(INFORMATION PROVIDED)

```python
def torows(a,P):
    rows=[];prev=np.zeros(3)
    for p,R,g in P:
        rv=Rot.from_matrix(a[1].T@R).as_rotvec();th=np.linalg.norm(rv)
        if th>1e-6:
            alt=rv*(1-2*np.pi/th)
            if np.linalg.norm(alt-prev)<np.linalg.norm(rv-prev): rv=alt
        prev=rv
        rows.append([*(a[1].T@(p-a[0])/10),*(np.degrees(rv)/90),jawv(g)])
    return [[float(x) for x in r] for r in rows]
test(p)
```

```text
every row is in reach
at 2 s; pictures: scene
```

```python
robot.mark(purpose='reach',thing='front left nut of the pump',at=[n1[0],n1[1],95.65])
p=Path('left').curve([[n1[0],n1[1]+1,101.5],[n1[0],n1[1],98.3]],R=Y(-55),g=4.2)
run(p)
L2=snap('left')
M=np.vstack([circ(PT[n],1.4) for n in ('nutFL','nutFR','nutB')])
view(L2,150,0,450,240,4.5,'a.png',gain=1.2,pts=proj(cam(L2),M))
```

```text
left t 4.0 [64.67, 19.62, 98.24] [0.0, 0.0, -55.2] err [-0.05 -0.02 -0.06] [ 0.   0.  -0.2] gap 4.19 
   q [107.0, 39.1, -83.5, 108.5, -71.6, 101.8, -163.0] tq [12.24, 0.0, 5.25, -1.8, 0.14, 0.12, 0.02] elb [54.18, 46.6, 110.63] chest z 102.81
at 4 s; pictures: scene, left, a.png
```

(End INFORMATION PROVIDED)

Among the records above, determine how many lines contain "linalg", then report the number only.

2